My view is that there is a catch 22 of sorts.  Could an automated
aircraft have landed US 1549 on the Hudson River when the engines were
disabled by birds?  No.  No way.  You would have had several hundred
fatalities in that situation if a robot was flying the airplane.  Only a
human, has the ability to react intelligently to a completely
unanticipated situation.  Unfortunately, though, not all pilots are
Chesley Sullenberger.  Most, by definition, are average.  So no
guarantee that any average human pilot could have saved that situation,
but certainly ONLY a human pilot had any chance to do so.

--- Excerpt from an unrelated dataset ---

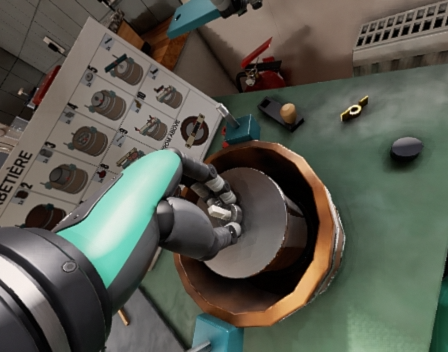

On the other hand, would a robot pilot have made the mistakes that the
OZ 214 pilots did?  No.  If there's one thing computers are good at (and
people are bad at) it's monitoring things without ever making
assumptions or getting distracted.  However computers can't do visual
approaches yet, and that was the only option at SFO 28L that day since
the ILS was out of service.

On balance, automation has probably saved more lives than it's cost.
Automation relieves the pilot workload, flies more economically than
humans can, and in general files more safely.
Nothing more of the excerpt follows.